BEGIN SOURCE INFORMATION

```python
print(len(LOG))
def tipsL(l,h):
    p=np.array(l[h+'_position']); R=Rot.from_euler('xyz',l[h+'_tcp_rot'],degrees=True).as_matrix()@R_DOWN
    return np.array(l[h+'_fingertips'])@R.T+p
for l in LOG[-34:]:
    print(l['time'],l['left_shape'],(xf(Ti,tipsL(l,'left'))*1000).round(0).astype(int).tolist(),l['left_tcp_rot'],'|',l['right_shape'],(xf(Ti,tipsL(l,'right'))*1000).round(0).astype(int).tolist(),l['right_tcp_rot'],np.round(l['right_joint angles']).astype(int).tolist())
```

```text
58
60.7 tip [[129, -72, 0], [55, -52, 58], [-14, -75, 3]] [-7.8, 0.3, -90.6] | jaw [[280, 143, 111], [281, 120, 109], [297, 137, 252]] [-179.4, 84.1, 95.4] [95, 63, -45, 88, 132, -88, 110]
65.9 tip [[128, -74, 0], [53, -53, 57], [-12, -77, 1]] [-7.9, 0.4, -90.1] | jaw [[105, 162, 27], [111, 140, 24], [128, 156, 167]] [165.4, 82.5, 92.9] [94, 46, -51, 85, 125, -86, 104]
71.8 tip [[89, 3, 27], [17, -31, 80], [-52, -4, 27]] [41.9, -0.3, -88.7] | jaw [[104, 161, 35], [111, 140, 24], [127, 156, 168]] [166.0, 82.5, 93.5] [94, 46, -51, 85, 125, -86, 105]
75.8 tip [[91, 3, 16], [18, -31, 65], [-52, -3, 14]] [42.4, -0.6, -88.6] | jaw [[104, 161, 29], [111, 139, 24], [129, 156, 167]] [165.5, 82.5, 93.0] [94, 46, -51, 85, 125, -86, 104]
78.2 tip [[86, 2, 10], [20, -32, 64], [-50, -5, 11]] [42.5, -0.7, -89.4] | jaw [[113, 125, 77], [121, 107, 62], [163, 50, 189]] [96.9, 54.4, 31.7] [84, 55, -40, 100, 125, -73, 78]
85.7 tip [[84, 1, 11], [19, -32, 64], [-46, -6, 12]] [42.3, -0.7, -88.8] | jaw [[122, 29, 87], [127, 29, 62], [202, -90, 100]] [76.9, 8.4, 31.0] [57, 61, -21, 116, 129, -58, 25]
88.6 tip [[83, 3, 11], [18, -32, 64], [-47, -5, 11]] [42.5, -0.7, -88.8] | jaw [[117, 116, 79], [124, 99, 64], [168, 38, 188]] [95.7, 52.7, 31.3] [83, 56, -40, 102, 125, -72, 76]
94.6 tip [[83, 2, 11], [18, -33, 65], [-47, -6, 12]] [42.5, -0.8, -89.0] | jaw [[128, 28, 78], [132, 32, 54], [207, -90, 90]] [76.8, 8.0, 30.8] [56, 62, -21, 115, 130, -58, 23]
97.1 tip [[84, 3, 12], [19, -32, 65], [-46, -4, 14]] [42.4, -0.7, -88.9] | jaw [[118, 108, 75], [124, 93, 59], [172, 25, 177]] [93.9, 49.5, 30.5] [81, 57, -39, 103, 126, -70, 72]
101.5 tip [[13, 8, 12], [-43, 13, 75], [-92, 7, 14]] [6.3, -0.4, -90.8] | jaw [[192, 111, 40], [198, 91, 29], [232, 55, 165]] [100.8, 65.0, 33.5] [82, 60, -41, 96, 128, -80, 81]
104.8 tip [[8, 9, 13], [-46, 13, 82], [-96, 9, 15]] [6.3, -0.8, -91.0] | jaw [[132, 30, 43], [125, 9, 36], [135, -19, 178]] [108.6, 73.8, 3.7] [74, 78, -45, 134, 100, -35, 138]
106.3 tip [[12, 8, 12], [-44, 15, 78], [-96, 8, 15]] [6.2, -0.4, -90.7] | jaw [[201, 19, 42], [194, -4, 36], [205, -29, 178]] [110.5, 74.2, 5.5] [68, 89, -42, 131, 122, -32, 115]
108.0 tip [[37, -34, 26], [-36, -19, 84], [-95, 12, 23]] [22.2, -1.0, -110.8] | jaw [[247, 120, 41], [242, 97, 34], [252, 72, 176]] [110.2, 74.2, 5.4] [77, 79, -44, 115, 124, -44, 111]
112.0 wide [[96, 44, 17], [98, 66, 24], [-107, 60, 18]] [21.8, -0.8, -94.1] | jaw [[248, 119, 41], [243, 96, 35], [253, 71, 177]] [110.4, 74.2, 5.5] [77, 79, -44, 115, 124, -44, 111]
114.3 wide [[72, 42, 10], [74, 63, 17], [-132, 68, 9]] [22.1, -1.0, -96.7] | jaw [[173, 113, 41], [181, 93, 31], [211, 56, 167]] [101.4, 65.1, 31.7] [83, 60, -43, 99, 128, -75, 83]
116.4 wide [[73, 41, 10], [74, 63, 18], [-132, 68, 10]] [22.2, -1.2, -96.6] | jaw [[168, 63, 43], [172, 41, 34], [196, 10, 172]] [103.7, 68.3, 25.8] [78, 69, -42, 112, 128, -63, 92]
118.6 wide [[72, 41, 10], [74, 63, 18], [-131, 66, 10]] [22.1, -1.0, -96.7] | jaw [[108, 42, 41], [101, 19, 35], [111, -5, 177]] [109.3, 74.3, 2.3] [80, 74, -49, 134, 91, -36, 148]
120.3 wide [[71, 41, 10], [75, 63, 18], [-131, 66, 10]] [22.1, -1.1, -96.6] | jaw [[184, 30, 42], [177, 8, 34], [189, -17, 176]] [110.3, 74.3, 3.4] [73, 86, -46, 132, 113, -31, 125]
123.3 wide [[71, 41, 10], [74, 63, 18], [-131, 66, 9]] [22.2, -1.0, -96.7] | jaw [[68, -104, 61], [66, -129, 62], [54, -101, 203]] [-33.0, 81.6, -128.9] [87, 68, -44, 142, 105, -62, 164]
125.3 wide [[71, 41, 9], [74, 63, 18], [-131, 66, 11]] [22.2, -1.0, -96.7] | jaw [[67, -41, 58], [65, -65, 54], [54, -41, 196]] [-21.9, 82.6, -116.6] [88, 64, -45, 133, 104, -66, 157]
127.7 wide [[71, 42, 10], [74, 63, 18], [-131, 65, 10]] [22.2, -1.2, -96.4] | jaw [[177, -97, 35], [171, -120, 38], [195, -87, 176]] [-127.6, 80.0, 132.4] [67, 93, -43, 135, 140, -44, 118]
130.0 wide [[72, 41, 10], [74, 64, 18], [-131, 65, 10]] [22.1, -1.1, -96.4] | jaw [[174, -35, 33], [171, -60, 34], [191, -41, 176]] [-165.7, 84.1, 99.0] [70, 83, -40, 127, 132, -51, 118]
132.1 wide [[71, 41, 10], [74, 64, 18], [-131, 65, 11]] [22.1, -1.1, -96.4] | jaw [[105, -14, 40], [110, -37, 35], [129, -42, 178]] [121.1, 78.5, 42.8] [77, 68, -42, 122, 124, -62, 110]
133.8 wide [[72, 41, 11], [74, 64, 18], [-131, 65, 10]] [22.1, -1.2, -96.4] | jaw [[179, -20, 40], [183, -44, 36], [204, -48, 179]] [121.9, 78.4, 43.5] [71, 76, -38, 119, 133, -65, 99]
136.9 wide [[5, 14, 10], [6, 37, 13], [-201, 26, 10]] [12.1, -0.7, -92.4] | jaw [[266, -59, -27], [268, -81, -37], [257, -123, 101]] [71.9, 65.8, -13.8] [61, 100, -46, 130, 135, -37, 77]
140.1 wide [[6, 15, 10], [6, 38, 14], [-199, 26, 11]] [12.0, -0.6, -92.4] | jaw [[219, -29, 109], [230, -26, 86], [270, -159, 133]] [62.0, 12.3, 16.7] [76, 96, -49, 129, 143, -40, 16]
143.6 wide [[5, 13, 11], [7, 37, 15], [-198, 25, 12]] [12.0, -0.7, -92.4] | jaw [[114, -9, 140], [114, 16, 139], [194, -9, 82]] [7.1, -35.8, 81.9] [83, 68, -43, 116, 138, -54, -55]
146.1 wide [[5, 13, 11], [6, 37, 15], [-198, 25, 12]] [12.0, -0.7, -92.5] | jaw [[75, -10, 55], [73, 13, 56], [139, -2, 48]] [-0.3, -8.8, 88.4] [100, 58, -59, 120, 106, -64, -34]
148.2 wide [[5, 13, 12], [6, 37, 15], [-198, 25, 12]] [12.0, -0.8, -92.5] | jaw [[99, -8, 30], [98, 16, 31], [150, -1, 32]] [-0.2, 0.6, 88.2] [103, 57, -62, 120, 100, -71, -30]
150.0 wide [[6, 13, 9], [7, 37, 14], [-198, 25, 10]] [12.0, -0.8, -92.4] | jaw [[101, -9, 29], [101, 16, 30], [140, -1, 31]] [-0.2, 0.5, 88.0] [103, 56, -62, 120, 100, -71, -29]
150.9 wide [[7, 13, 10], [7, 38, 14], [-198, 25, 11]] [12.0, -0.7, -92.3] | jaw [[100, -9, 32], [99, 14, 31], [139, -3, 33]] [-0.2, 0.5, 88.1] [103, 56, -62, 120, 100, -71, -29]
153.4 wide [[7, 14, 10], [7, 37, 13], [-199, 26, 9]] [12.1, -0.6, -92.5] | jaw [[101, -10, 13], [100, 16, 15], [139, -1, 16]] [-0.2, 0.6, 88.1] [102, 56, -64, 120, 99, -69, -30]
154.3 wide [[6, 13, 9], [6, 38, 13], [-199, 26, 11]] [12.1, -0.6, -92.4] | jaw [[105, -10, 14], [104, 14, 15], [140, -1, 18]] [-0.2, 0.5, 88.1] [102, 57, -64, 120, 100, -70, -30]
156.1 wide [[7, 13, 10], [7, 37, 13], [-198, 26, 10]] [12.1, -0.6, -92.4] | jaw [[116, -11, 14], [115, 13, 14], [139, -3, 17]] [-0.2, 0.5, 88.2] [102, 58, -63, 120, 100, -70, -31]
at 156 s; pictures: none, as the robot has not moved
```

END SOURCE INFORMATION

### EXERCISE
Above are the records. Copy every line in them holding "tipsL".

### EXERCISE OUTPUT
def tipsL(l,h):
    print(l['time'],l['left_shape'],(xf(Ti,tipsL(l,'left'))*1000).round(0).astype(int).tolist(),l['left_tcp_rot'],'|',l['right_shape'],(xf(Ti,tipsL(l,'right'))*1000).round(0).astype(int).tolist(),l['right_tcp_rot'],np.round(l['right_joint angles']).astype(int).tolist())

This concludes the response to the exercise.